List the two big causes of hyperglycemic crises.
Lack of or insufficient insulin replacement therapy
Undiagnosed, untreated diabetes mellitus
Treatment failure in known diabetics:
Insulin pump failure
Forgotten insulin injection
Poor adherence to insulin therapy
Inability to afford treatment
Increased insulin demand
Stress: infections, surgery, trauma, myocardial infarction, burns, heatstroke
Drugs: glucocorticoid therapy, cocaine use, alcohol abuse
What is a common initial manifestion of type 1 DM?
DKA, often precipitated by infection (e.g., pneumonia, urinary tract infection), is a common initial manifestation of type 1 diabetes mellitus (∼ 30% of cases).
Overview (table).
Describe the osmotic diuresis and hypovolemia in DKA (diabetic ketoacidosis).
Osmotic diuresis and hypovolemia
Insulin normally elevates cellular uptake of glucose from the blood.
In the insulin-deficient state of DKA, hyperglycemia occurs.
Hyperglycemia, in turn, leads to progressive volume depletion via osmotic diuresis.
Insulin deficiency → hyperglycemia → hyperosmolality → osmotic diuresis and loss of electrolytes → hypovolemia
Hypovolemia resulting from DKA can lead to acute kidney injury (AKI) due to decreased renal blood flow! Hypovolemic shock may also develop.
Describe the metabolic acidosis with increased anion gap in DKA.
Insulin deficiency also increases fat breakdown (lipolysis).
Metabolic acidosis develops as the free fatty acids generated by lipolysis become ketones, two of which are acidic (acetoacetic acid and beta-hydroxybutyric acid).
Serum bicarbonate is consumed as a buffer for the acidic ketones. Metabolic acidosis with an elevated anion gap is therefore characteristic of DKA.
Insulin deficiency → ↑ lipolysis → ↑ free fatty acids → hepatic ketone production (ketogenesis) → ketosis → bicarbonate consumption (as a buffer) → anion gap metabolic acidosis
Describe the intracellular potassium deficit of DKA.
As a result of hyperglycemic hyperosmolality, potassium shifts along with water from inside cells to the extracellular space and is lost in the urine.
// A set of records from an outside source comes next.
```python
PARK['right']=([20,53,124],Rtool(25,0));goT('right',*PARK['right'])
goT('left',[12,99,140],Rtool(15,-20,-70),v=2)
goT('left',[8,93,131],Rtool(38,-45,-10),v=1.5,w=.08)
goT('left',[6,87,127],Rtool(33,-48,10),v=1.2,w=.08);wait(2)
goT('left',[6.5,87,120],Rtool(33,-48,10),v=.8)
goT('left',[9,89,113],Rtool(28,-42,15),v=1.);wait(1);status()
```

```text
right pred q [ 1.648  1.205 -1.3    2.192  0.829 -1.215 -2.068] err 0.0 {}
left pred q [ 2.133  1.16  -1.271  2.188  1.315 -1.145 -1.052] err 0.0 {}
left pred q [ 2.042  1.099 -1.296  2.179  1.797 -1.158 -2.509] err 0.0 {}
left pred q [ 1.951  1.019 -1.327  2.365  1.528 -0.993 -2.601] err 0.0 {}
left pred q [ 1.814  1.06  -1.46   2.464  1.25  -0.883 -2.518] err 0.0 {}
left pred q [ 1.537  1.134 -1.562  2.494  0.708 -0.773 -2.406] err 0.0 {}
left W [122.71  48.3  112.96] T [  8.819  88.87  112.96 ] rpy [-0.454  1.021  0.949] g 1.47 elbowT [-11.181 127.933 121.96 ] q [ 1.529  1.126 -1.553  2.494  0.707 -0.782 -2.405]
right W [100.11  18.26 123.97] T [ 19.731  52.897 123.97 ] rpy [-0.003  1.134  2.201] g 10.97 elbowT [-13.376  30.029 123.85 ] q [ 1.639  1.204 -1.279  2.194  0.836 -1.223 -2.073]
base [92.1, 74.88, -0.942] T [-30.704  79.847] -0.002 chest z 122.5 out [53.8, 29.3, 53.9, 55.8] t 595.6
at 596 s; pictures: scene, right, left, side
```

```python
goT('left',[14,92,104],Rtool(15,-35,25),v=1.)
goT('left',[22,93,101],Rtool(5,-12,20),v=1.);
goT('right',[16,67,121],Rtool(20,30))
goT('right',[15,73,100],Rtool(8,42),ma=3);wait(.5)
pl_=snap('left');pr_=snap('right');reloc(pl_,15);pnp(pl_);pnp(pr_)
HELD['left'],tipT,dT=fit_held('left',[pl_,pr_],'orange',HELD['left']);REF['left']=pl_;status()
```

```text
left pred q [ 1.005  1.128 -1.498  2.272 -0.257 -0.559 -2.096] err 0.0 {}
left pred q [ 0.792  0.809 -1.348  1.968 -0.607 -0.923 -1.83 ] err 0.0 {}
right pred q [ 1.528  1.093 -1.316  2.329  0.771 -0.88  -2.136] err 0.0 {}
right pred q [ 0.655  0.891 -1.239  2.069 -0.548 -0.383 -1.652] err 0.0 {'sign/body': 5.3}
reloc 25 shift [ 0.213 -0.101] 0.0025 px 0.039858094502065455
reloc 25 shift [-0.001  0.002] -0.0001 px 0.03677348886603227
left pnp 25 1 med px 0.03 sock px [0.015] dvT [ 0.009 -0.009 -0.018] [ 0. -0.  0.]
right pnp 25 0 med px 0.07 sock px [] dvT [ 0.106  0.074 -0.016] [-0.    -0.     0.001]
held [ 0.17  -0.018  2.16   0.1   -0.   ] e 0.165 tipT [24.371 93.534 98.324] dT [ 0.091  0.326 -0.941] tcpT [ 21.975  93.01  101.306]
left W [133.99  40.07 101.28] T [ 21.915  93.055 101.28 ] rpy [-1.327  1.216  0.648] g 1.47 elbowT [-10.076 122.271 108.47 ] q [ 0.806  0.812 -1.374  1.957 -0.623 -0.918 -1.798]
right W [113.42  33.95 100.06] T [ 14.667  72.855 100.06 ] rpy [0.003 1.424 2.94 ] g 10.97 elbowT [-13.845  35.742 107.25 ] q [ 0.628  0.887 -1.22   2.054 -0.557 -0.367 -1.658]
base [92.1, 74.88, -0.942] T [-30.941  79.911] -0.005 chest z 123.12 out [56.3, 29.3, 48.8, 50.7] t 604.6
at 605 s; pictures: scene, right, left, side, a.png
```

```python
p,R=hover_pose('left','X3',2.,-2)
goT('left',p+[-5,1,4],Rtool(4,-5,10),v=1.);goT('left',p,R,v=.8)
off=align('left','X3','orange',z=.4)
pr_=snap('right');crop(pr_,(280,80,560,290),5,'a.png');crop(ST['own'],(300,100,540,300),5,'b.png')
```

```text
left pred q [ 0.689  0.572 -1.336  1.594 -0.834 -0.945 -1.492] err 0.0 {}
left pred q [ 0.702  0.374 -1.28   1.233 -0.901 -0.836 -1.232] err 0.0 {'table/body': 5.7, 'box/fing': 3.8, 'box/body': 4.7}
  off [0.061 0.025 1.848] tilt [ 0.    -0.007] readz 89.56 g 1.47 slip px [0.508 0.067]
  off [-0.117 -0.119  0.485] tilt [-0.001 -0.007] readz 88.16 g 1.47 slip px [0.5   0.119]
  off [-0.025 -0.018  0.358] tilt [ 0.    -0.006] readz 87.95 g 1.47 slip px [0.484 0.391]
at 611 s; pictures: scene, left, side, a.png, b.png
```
Insulin normally promotes cellular potassium uptake but is absent in DKA, compounding the problem.
A total body potassium deficit develops in the body, although serum potassium may be normal or even paradoxically elevated.
Insulin deficiency → hyperosmolality → K+ shift out of cells + lack of insulin to promote K+ uptake → intracellular K+depleted → total body K+ deficit despite normal or even elevated serum K+
Describe the Hyperosmolar hyperglycemic state (HHS).
Primarily affects patients with type 2 diabetes
The pathophysiology of HHS is similar to that of DKA.
However, in HHS, there are still small amounts of insulin being secreted by the pancreas, and this is sufficient to prevent DKA by suppressing lipolysis and, in turn, ketogenesis.
HHS is characterized by symptoms of marked dehydration (and loss of electrolytes) due to the predominating hyperglycemia and osmotic diuresis.